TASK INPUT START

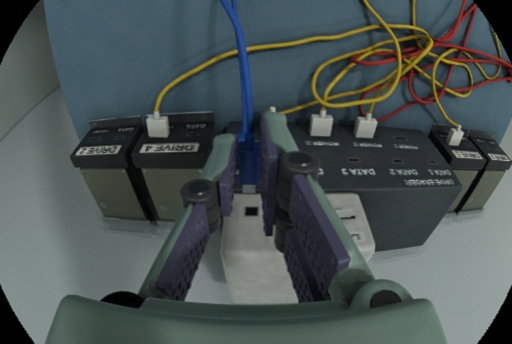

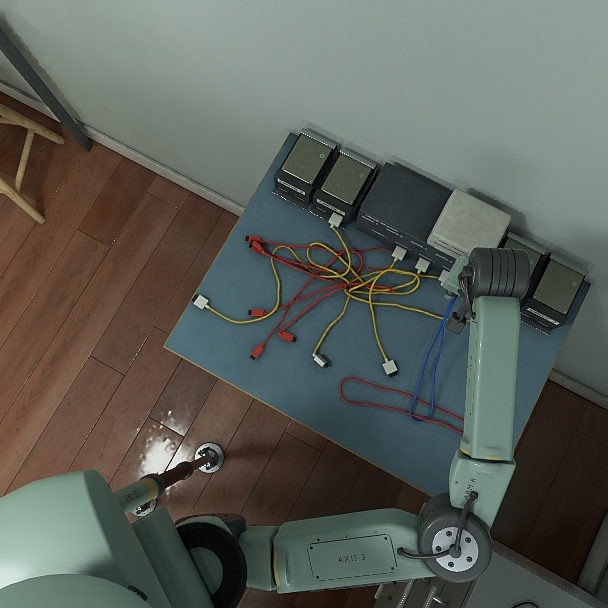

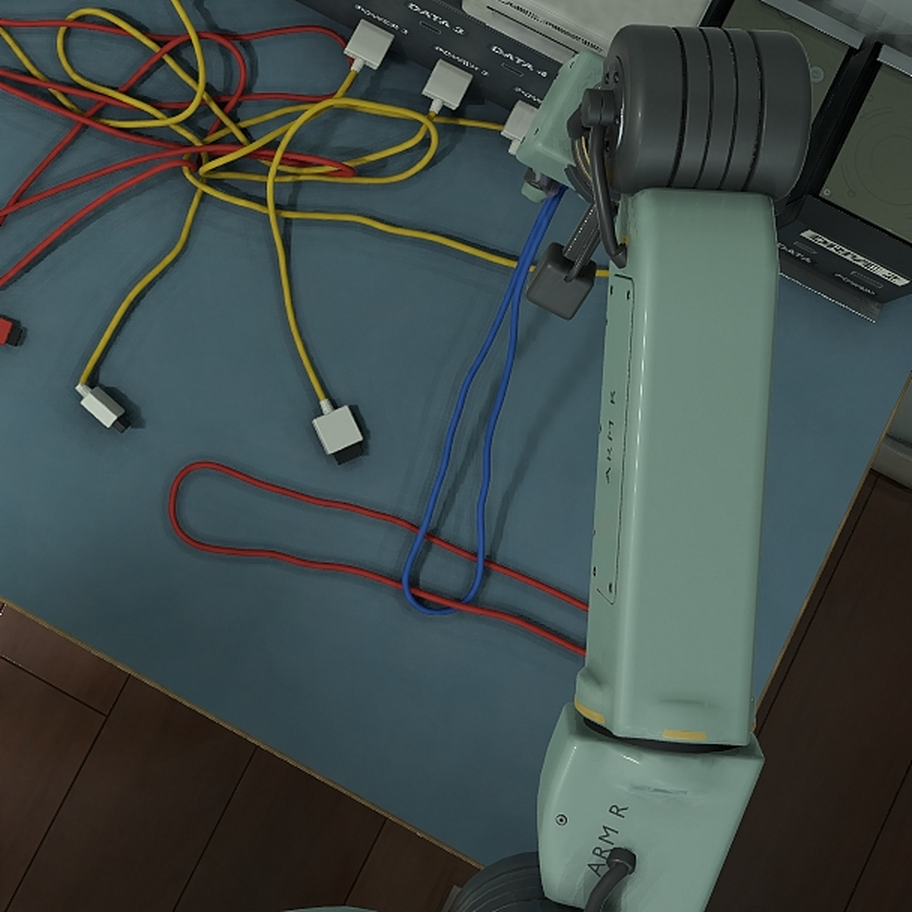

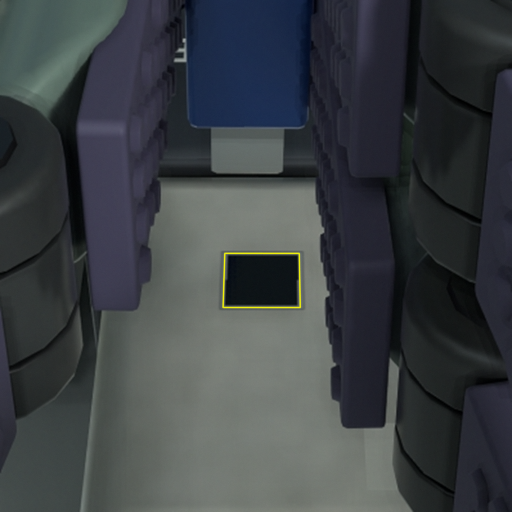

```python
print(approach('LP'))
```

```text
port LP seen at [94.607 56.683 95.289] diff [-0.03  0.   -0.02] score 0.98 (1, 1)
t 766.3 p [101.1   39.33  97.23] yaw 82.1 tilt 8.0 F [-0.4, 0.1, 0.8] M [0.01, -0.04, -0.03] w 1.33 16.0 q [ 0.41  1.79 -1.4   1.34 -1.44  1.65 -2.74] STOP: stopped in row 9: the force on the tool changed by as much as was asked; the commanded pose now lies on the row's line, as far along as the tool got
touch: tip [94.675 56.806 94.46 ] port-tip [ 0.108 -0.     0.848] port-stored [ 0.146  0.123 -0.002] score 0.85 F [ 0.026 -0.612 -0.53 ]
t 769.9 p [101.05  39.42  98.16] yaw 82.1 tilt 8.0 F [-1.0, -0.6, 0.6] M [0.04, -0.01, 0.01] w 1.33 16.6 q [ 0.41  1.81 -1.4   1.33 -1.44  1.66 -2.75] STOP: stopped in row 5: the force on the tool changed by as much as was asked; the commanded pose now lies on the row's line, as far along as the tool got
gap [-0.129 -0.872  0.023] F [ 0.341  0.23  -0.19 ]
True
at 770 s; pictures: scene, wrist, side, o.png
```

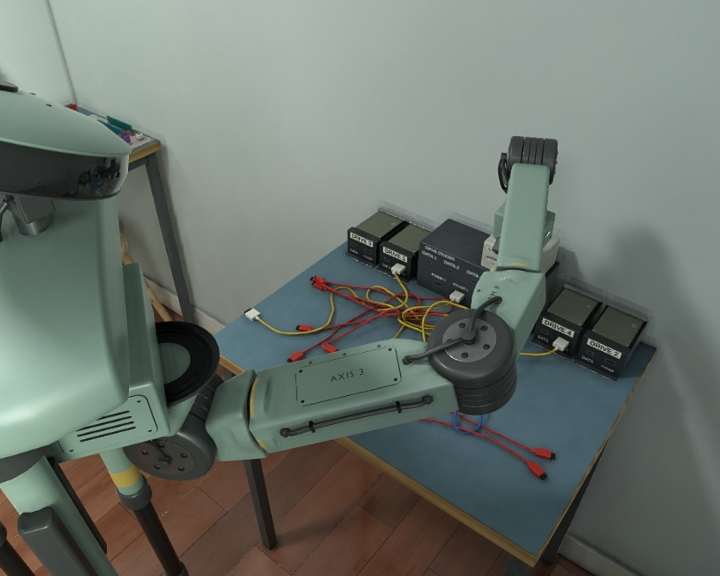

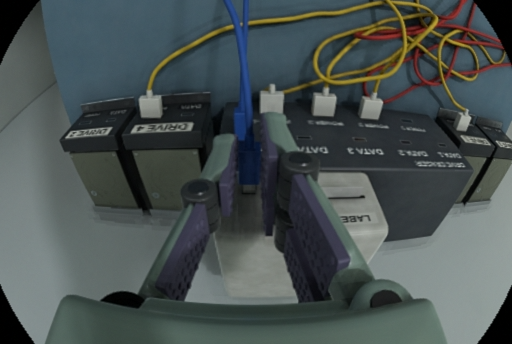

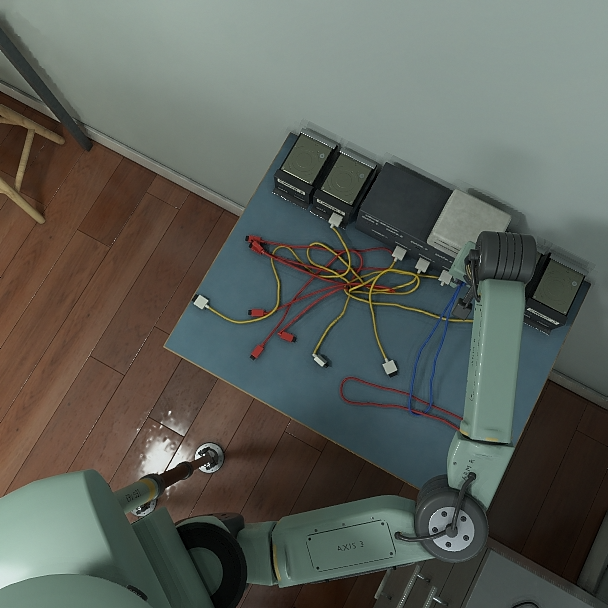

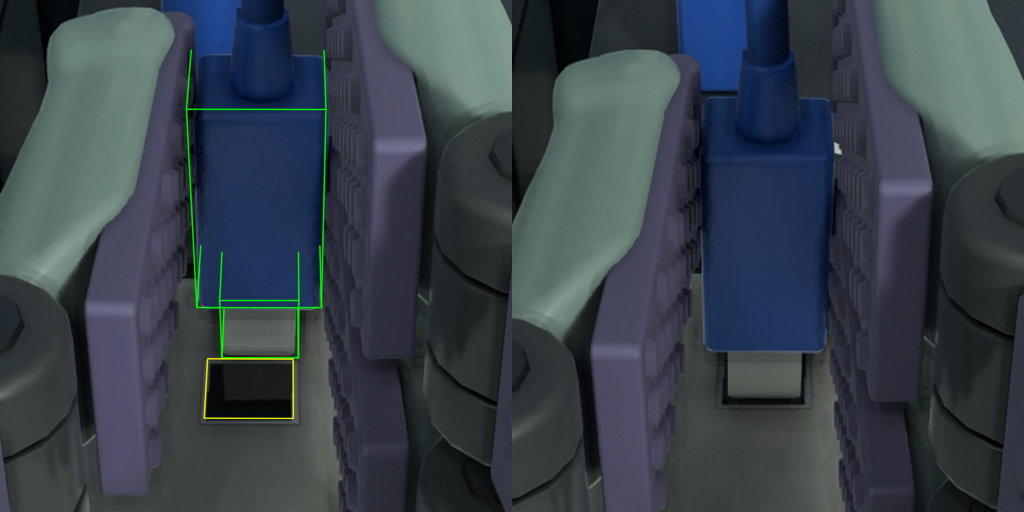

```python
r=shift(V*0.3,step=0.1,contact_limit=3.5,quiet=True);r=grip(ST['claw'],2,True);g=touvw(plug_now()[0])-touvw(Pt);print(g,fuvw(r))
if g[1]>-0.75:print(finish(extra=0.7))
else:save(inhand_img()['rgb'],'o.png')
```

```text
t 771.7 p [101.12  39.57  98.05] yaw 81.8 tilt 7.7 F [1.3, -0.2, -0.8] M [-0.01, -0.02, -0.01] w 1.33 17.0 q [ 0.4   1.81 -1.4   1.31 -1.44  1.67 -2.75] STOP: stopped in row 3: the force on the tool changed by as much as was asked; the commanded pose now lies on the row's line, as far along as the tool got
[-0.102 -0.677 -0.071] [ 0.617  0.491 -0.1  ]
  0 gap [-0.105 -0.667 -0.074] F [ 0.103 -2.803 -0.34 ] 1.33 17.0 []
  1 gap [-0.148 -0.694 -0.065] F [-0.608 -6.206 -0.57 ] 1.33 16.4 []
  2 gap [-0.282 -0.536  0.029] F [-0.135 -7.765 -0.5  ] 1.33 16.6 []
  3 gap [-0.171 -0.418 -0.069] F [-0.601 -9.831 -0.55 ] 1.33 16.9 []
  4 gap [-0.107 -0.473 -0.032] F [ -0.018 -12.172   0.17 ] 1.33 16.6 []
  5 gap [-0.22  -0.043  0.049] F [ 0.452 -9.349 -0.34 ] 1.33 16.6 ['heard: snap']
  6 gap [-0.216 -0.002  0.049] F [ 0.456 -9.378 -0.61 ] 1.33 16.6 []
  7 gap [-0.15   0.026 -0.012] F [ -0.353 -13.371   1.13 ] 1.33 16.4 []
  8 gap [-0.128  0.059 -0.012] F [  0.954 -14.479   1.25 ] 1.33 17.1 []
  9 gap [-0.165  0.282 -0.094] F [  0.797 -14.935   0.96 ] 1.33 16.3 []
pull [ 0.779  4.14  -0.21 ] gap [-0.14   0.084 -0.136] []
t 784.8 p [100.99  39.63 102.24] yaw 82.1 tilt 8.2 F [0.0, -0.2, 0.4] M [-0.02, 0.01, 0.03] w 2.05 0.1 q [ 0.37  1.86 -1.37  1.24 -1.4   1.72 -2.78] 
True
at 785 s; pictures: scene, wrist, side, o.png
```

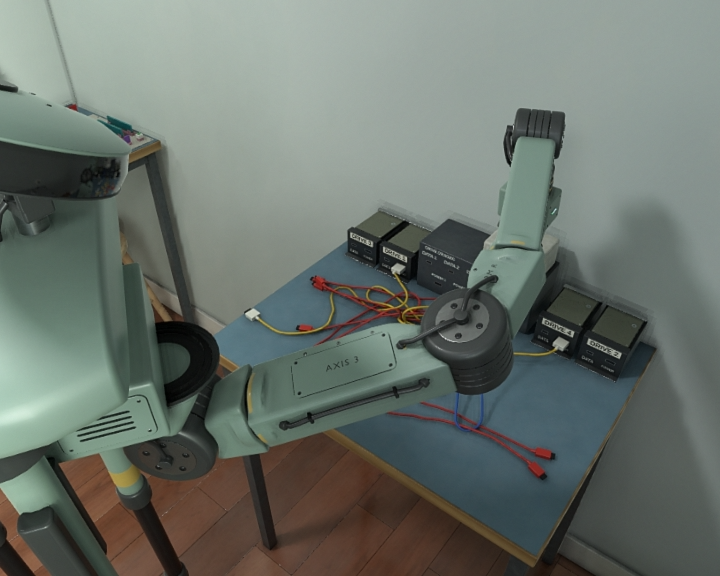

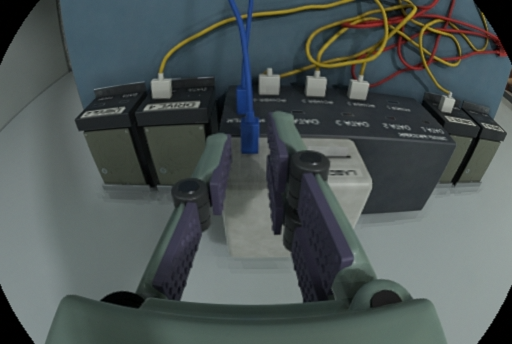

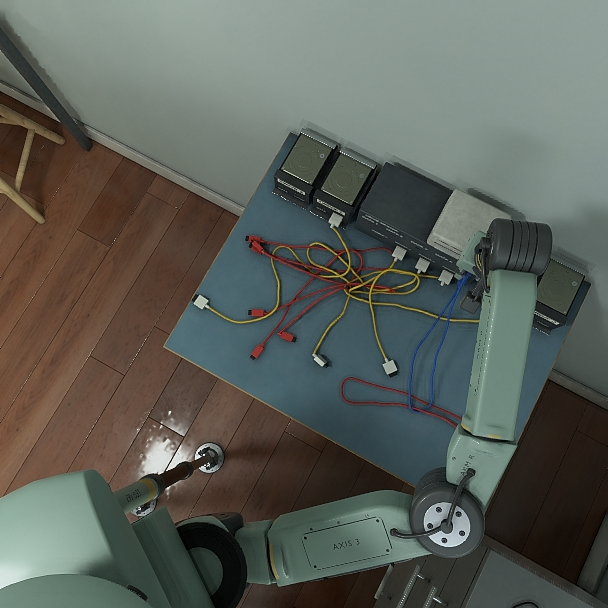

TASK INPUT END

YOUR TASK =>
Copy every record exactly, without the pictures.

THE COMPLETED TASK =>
```python
print(approach('LP'))
```

```text
port LP seen at [94.607 56.683 95.289] diff [-0.03  0.   -0.02] score 0.98 (1, 1)
t 766.3 p [101.1   39.33  97.23] yaw 82.1 tilt 8.0 F [-0.4, 0.1, 0.8] M [0.01, -0.04, -0.03] w 1.33 16.0 q [ 0.41  1.79 -1.4   1.34 -1.44  1.65 -2.74] STOP: stopped in row 9: the force on the tool changed by as much as was asked; the commanded pose now lies on the row's line, as far along as the tool got
touch: tip [94.675 56.806 94.46 ] port-tip [ 0.108 -0.     0.848] port-stored [ 0.146  0.123 -0.002] score 0.85 F [ 0.026 -0.612 -0.53 ]
t 769.9 p [101.05  39.42  98.16] yaw 82.1 tilt 8.0 F [-1.0, -0.6, 0.6] M [0.04, -0.01, 0.01] w 1.33 16.6 q [ 0.41  1.81 -1.4   1.33 -1.44  1.66 -2.75] STOP: stopped in row 5: the force on the tool changed by as much as was asked; the commanded pose now lies on the row's line, as far along as the tool got
gap [-0.129 -0.872  0.023] F [ 0.341  0.23  -0.19 ]
True
at 770 s; pictures: scene, wrist, side, o.png
```





```python
r=shift(V*0.3,step=0.1,contact_limit=3.5,quiet=True);r=grip(ST['claw'],2,True);g=touvw(plug_now()[0])-touvw(Pt);print(g,fuvw(r))
if g[1]>-0.75:print(finish(extra=0.7))
else:save(inhand_img()['rgb'],'o.png')
```

```text
t 771.7 p [101.12  39.57  98.05] yaw 81.8 tilt 7.7 F [1.3, -0.2, -0.8] M [-0.01, -0.02, -0.01] w 1.33 17.0 q [ 0.4   1.81 -1.4   1.31 -1.44  1.67 -2.75] STOP: stopped in row 3: the force on the tool changed by as much as was asked; the commanded pose now lies on the row's line, as far along as the tool got
[-0.102 -0.677 -0.071] [ 0.617  0.491 -0.1  ]
  0 gap [-0.105 -0.667 -0.074] F [ 0.103 -2.803 -0.34 ] 1.33 17.0 []
  1 gap [-0.148 -0.694 -0.065] F [-0.608 -6.206 -0.57 ] 1.33 16.4 []
  2 gap [-0.282 -0.536  0.029] F [-0.135 -7.765 -0.5  ] 1.33 16.6 []
  3 gap [-0.171 -0.418 -0.069] F [-0.601 -9.831 -0.55 ] 1.33 16.9 []
  4 gap [-0.107 -0.473 -0.032] F [ -0.018 -12.172   0.17 ] 1.33 16.6 []
  5 gap [-0.22  -0.043  0.049] F [ 0.452 -9.349 -0.34 ] 1.33 16.6 ['heard: snap']
  6 gap [-0.216 -0.002  0.049] F [ 0.456 -9.378 -0.61 ] 1.33 16.6 []
  7 gap [-0.15   0.026 -0.012] F [ -0.353 -13.371   1.13 ] 1.33 16.4 []
  8 gap [-0.128  0.059 -0.012] F [  0.954 -14.479   1.25 ] 1.33 17.1 []
  9 gap [-0.165  0.282 -0.094] F [  0.797 -14.935   0.96 ] 1.33 16.3 []
pull [ 0.779  4.14  -0.21 ] gap [-0.14   0.084 -0.136] []
t 784.8 p [100.99  39.63 102.24] yaw 82.1 tilt 8.2 F [0.0, -0.2, 0.4] M [-0.02, 0.01, 0.03] w 2.05 0.1 q [ 0.37  1.86 -1.37  1.24 -1.4   1.72 -2.78] 
True
at 785 s; pictures: scene, wrist, side, o.png
```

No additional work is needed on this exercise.